Now he performs the movement against a slight pressure. The number of repetitions does not change compared to exercise 1. You can also use the towel at the end of the movement to build up slight pressure against the back of the head and hold the tension with the head.

The result is isometric tension, i.e. the muscles are trained without you seeing any movement. The final position is held for about 5-10 seconds, then the tension is released. The exercise can be repeated about 10 times.

It is important that the towel lies against the lower back of the head, not in the neck. If the patient has symptoms of cervical spine syndrome even while driving a car, this exercise is very suitable. Instead of the resistance of the towel, the headrest can be used very well.

You hold the tension for about 5-10 seconds and then release it again. The exercise can be repeated up to 10 times a day. A further cause of a cervical spine syndrome can also be unfavorable postures of the arms/shoulders.

In everyday life, we tend to work with our hands in front of the body more often, with the shoulders being pulled forward more and more. Tension and stress often lead to an unconscious, cramped lifting of the shoulders. The shoulder and neck muscles tense up and begin to hurt.

Exercises to relieve the symptoms begin with light shoulder circling.In an upright sitting or standing position, the patient lets the arms hang down loosely, sideways on the body and begins to circle with the shoulders. Circling backwards is the most suitable method because the cervical spine syndrome is more likely to occur when the shoulders are pulled forward (protraction) and circling backwards relieves the stressed structures. Circling can also be performed alternately on the right and left side.

The next step is to train one’s own perception of a tense posture and detonate the muscles by tensing the shoulders and then releasing them. To do this, consciously pull your shoulders far towards your ears, hold the tension for a few seconds and then let your shoulders sink again in a very relaxed manner as you exhale, feeling how the distance between your ears and shoulders increases again. The exercise can be performed about 10 times in a row.

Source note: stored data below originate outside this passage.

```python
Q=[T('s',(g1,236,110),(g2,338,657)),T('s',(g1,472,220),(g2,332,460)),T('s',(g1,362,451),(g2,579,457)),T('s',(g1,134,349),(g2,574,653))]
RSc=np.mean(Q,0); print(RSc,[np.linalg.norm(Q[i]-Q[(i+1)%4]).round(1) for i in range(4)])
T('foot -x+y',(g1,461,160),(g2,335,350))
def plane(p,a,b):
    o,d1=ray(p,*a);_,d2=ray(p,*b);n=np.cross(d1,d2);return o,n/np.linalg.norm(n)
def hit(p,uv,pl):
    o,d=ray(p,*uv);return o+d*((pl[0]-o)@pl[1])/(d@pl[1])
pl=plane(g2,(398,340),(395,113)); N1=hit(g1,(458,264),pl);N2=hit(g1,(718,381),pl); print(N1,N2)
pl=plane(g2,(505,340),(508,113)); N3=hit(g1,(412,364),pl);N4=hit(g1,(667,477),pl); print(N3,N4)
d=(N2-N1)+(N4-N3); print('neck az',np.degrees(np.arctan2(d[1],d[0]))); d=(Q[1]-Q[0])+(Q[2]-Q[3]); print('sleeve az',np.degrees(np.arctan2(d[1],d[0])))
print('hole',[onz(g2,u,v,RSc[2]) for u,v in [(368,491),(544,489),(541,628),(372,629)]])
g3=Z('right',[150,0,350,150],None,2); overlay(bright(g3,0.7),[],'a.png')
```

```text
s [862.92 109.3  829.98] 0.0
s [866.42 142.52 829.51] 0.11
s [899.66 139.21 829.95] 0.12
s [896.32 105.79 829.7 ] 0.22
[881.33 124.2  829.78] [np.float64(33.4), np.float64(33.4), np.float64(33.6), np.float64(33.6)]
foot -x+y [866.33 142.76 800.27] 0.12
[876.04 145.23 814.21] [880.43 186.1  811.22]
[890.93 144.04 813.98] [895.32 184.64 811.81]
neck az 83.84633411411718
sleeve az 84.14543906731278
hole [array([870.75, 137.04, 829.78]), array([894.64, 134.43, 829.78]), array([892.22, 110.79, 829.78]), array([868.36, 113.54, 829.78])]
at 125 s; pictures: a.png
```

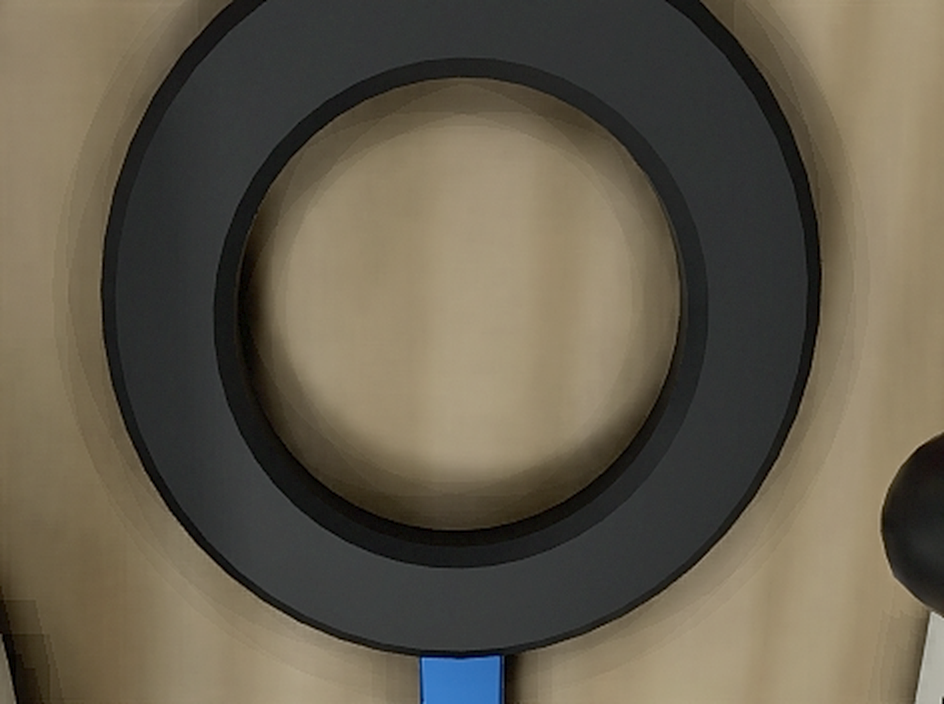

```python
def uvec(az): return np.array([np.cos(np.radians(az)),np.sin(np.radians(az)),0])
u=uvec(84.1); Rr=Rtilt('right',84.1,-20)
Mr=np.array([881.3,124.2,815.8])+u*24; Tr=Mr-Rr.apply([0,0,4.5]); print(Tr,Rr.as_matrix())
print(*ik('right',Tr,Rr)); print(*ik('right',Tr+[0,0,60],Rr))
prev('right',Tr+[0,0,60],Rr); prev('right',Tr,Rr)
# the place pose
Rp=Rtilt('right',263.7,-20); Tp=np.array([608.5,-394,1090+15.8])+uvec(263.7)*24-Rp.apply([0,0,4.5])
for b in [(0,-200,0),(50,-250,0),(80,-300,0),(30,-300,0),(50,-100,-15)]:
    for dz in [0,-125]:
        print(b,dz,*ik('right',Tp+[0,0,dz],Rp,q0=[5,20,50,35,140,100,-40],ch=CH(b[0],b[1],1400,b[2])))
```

Movement is very suitable for loosening the neck muscles, which are often tense in cervical spine syndrome. In everyday life, we often adopt one-sided postures that are harmful to our muscles and joints. The nutritional situation of the musculature is worsened by a lack of movement, resulting in muscle tension and painful restrictions or shortening of the muscles.

Head circling is suitable for mobilization and detonation. You tilt your head to one side, as if you had a telephone receiver between your ear and your shoulder, and then let your head slowly and in a controlled manner circle forward over to the other side. At the ends of the movement, the position can be held briefly.

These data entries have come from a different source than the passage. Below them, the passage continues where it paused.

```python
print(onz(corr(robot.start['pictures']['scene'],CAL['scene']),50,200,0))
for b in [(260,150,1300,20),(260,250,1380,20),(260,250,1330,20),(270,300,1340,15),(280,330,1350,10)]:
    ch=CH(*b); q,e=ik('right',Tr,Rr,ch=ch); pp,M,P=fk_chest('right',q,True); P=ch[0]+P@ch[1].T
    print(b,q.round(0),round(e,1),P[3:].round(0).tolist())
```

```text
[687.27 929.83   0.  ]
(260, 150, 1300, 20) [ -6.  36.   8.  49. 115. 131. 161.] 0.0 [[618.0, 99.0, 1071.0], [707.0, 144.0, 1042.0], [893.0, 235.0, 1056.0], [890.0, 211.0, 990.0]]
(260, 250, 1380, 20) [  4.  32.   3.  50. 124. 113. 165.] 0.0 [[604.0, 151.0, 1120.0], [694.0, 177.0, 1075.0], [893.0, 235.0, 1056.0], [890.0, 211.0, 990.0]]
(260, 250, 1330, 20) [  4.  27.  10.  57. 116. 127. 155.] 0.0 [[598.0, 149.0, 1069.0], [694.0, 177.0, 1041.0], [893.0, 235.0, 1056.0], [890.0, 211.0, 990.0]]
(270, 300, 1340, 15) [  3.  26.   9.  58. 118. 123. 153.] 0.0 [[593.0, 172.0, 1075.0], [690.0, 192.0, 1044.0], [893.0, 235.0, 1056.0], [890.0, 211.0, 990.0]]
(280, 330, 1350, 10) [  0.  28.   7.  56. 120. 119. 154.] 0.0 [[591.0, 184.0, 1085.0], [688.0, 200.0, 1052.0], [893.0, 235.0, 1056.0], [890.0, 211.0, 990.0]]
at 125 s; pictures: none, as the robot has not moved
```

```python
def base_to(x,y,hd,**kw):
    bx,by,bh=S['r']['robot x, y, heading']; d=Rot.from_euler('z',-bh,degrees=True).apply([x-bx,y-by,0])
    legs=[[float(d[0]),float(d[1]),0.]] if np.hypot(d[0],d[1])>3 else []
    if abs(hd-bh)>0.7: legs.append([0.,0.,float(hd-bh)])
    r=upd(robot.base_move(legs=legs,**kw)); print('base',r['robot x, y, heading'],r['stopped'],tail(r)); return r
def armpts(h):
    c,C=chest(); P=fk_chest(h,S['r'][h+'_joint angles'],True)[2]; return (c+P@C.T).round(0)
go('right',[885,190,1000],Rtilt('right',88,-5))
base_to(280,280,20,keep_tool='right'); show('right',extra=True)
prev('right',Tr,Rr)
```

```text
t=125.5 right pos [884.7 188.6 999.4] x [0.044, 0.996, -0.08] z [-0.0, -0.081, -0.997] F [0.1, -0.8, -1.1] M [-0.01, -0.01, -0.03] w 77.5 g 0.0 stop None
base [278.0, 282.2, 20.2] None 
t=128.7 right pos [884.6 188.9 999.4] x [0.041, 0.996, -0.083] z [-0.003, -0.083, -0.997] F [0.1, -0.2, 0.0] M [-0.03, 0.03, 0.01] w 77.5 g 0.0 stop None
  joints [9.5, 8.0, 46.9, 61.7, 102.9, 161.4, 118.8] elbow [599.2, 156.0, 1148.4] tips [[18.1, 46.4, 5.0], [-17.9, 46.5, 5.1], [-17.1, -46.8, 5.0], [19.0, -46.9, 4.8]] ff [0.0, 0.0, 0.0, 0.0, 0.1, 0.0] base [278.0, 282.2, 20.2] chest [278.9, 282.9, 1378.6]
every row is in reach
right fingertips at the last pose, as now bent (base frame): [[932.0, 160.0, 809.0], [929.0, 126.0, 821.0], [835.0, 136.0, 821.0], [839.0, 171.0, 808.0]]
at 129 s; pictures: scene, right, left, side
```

You may feel a slight stretch. The movement is done in a calm and controlled manner, there should be no dizziness or pain (except for the stretching pain). The gaze remains directed forward during the exercise, the head is not placed in the neck.

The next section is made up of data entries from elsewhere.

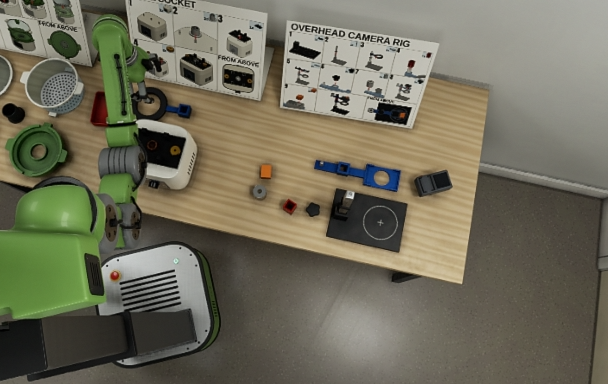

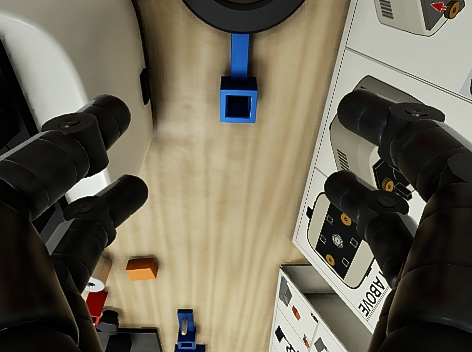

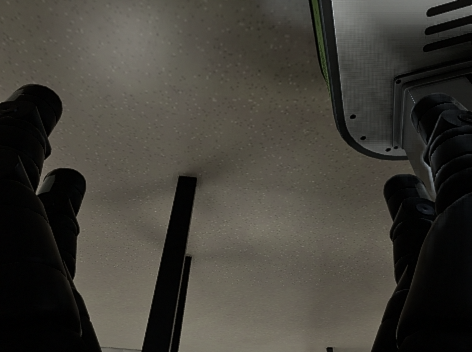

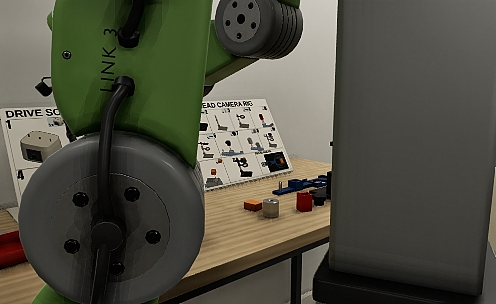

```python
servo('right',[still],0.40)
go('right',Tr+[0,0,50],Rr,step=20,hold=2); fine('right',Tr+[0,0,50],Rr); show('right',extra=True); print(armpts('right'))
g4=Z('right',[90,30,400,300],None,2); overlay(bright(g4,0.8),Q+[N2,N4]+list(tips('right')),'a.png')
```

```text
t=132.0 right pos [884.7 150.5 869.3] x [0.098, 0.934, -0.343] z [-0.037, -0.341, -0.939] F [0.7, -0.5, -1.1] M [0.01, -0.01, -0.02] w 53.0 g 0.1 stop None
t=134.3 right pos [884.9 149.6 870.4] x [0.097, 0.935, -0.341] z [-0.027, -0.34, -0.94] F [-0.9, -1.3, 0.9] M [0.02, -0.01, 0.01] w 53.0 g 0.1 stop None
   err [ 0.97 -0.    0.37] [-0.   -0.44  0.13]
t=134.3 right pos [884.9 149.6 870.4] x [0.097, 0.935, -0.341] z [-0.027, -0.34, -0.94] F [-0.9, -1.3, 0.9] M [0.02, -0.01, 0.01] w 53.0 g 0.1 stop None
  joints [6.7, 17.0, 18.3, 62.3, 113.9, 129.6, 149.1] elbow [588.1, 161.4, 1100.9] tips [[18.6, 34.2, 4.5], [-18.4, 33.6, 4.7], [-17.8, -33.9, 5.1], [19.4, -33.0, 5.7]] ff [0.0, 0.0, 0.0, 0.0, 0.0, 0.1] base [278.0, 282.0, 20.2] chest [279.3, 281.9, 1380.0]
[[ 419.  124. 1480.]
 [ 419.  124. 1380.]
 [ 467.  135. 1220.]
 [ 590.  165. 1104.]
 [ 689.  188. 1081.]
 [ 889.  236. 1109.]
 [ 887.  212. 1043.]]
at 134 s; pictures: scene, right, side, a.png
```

Another exercise in cervical spine syndrome, which also serves to relax the neck muscles, is the simple rotation. The patient is in an upright sitting or standing position and now looks over one shoulder as far as possible. Then the patient turns his head to the other side without tilting or bending it, i.e. the gaze runs along a line parallel to the floor to the other side.

The gaze again goes as far as possible over the shoulder to the back. The exercise is also performed slowly and in a controlled manner, there should be no dizziness or pain. A pulling (stretching pain) can occur, however. It is important that the shoulders remain straight during the whole exercise and do not move with it. The movement takes place in the cervical spine, the upper body remains stable.